4. Crossing two links to form an X makes no difference logically, any more than crossing links in a normal LAG would. However, physically, it provides much improved fault tolerance. If any of the switches fail, LACP reconfigures paths in as little as a few seconds. Operation continues with paths existing between all sources and destinations, albeit with degraded bandwidth.

== Implementations ==

The following table lists known vendor implementations of MC-LAG, all of which are proprietary.

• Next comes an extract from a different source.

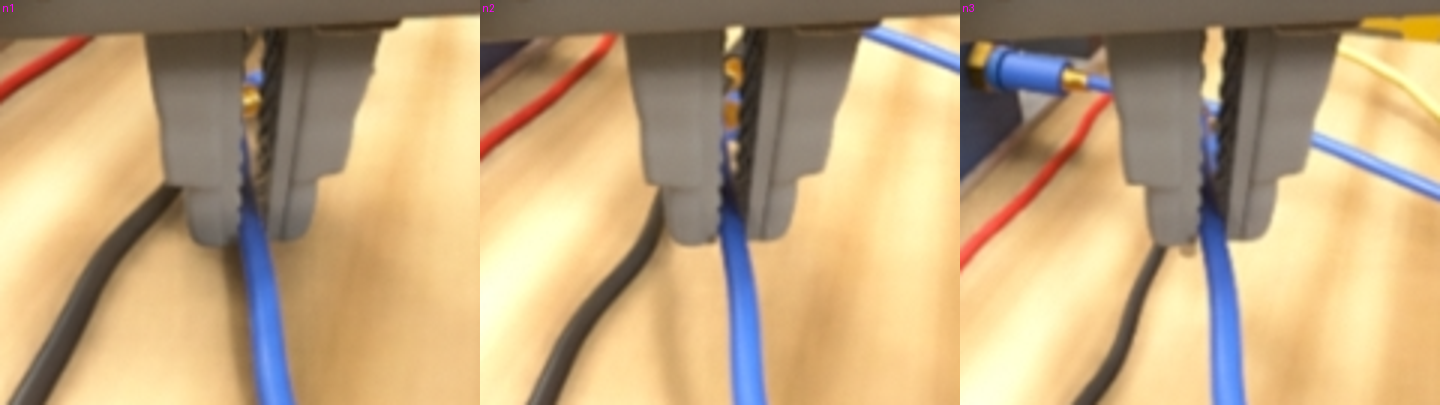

| Vendor | Implementation name |
|---|---|
| ADVA Optical Networking | MC-LAG |
| Arista Networks | MLAG |
| Aruba Networks (formerly HP ProCurve) | Distributed Trunking under Intelligent Resilient Framework switch clustering technology |
| Avaya | Distributed Split Multi-Link Trunking |
| Ruckus Networks (formerly Brocade) | Multi-Chassis Trunking |
| Ciena | MC-LAG |
| Cisco Catalyst 6500 | Multichassis Etherchannel (MEC) - Virtual Switching System (VSS) |
| Cisco Catalyst 3750 (and similar) | Cross-Stack EtherChannel |
| Cisco Catalyst 9000 | StackWise Virtual |
| Cisco Nexus | Virtual PortChannel (vPC), where a PortChannel is a regular LAG |
| Cisco IOS XR | mLACP (Multichassis Link Aggregation Control Protocol) |
| Cumulus Networks | MLAG (formerly CLAG) |
| Dell Networking (formerly Force10 Networks, formerly nCore) | DNOS6.x Virtual Port Channel (vPC) or Virtual Link Trunking |
| Edgecore Networks | MLAG |
| Extreme Networks | MLAG (Multi Switch Link Aggregation Group) |
| Ericsson | MC-LAG (Multi Chassis Link Aggregation Group) |
| FS | MLAG |
| Fortinet | MC-LAG (Multi Chassis Link Aggregation Group) |
| H3C | Distributed Resilient Network Interconnect |
| Huawei | M-LAG |
| Juniper | MC-LAG |
| Lenovo Networking (formerly IBM) | vLAG |
| Mellanox Technologies | MLAG |
| MikroTik | MLAG |
| NEC | MC-LAG (Openflow to traditional network) |
| Nocsys | MLAG |
| Netgear | MLAG |
| Nokia (Formerly Alcatel-Lucent) | MC-LAG |
| Nortel | Split multi-link trunking |
| Nuage Networks (from Nokia) | MC-LAG; including MCS (Multi-chassis Sync) |
| Plexxi (now Aruba Networks)) | vLAG |
| Pluribus Networks (now Arista Networks) | vLAG |
| UniFi | MC-LAG |
| ZTE | MC-LAG |

==Alternatives==
The link aggregation configuration is superior to Spanning Tree Protocol as the load can be shared across all links during normal operation, whereas Spanning Tree Protocol must disable some links to prevent loops. With Spanning Tree Protocol there is a potential delay when recovering from failure. Link aggregation typically can recover quickly from failure.

IEEE 802.1aq (Shortest Path Bridging) is an alternative to MC-LAG that can be used for complex networks.

TRILL (TRansparent Interconnection of Lots of Links) allows Ethernet to use an arbitrary topology, and enables per-flow pair-wise load splitting by way of Dijkstra's algorithm without configuration or user intervention.